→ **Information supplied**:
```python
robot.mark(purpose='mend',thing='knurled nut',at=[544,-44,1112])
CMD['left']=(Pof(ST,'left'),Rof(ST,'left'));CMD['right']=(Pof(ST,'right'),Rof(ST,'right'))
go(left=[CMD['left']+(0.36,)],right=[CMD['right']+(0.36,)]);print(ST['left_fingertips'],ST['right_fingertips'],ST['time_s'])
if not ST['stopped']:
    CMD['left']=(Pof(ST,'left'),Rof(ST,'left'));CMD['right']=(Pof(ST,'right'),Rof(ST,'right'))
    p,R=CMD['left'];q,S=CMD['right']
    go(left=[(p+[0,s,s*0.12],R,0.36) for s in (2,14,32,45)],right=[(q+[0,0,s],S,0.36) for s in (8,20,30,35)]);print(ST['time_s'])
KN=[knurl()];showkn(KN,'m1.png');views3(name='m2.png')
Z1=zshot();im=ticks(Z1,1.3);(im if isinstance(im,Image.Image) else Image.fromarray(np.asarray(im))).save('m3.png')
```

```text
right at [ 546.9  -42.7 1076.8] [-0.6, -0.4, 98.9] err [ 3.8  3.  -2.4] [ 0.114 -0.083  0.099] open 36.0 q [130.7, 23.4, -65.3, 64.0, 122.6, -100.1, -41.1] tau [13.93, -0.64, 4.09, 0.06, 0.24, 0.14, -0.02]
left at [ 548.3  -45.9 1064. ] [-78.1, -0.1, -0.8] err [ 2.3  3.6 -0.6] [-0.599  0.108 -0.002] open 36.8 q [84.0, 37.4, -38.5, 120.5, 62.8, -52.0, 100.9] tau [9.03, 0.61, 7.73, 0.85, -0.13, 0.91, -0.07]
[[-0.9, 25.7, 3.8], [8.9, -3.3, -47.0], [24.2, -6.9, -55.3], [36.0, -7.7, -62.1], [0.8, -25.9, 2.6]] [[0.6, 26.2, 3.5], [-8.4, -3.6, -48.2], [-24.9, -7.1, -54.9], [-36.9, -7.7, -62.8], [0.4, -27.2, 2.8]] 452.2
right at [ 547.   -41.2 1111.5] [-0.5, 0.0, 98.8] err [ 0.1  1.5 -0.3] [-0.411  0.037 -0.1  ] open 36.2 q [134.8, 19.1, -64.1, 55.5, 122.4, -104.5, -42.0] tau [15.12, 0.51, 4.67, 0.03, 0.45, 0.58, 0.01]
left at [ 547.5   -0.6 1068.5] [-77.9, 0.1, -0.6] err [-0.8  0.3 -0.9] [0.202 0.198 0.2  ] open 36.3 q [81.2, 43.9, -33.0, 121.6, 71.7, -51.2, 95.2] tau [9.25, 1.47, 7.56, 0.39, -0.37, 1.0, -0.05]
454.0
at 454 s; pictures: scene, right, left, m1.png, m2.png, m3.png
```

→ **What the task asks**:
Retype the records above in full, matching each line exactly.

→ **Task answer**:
```python
robot.mark(purpose='mend',thing='knurled nut',at=[544,-44,1112])
CMD['left']=(Pof(ST,'left'),Rof(ST,'left'));CMD['right']=(Pof(ST,'right'),Rof(ST,'right'))
go(left=[CMD['left']+(0.36,)],right=[CMD['right']+(0.36,)]);print(ST['left_fingertips'],ST['right_fingertips'],ST['time_s'])
if not ST['stopped']:
    CMD['left']=(Pof(ST,'left'),Rof(ST,'left'));CMD['right']=(Pof(ST,'right'),Rof(ST,'right'))
    p,R=CMD['left'];q,S=CMD['right']
    go(left=[(p+[0,s,s*0.12],R,0.36) for s in (2,14,32,45)],right=[(q+[0,0,s],S,0.36) for s in (8,20,30,35)]);print(ST['time_s'])
KN=[knurl()];showkn(KN,'m1.png');views3(name='m2.png')
Z1=zshot();im=ticks(Z1,1.3);(im if isinstance(im,Image.Image) else Image.fromarray(np.asarray(im))).save('m3.png')
```

```text
right at [ 546.9  -42.7 1076.8] [-0.6, -0.4, 98.9] err [ 3.8  3.  -2.4] [ 0.114 -0.083  0.099] open 36.0 q [130.7, 23.4, -65.3, 64.0, 122.6, -100.1, -41.1] tau [13.93, -0.64, 4.09, 0.06, 0.24, 0.14, -0.02]
left at [ 548.3  -45.9 1064. ] [-78.1, -0.1, -0.8] err [ 2.3  3.6 -0.6] [-0.599  0.108 -0.002] open 36.8 q [84.0, 37.4, -38.5, 120.5, 62.8, -52.0, 100.9] tau [9.03, 0.61, 7.73, 0.85, -0.13, 0.91, -0.07]
[[-0.9, 25.7, 3.8], [8.9, -3.3, -47.0], [24.2, -6.9, -55.3], [36.0, -7.7, -62.1], [0.8, -25.9, 2.6]] [[0.6, 26.2, 3.5], [-8.4, -3.6, -48.2], [-24.9, -7.1, -54.9], [-36.9, -7.7, -62.8], [0.4, -27.2, 2.8]] 452.2
right at [ 547.   -41.2 1111.5] [-0.5, 0.0, 98.8] err [ 0.1  1.5 -0.3] [-0.411  0.037 -0.1  ] open 36.2 q [134.8, 19.1, -64.1, 55.5, 122.4, -104.5, -42.0] tau [15.12, 0.51, 4.67, 0.03, 0.45, 0.58, 0.01]
left at [ 547.5   -0.6 1068.5] [-77.9, 0.1, -0.6] err [-0.8  0.3 -0.9] [0.202 0.198 0.2  ] open 36.3 q [81.2, 43.9, -33.0, 121.6, 71.7, -51.2, 95.2] tau [9.25, 1.47, 7.56, 0.39, -0.37, 1.0, -0.05]
454.0
at 454 s; pictures: scene, right, left, m1.png, m2.png, m3.png
```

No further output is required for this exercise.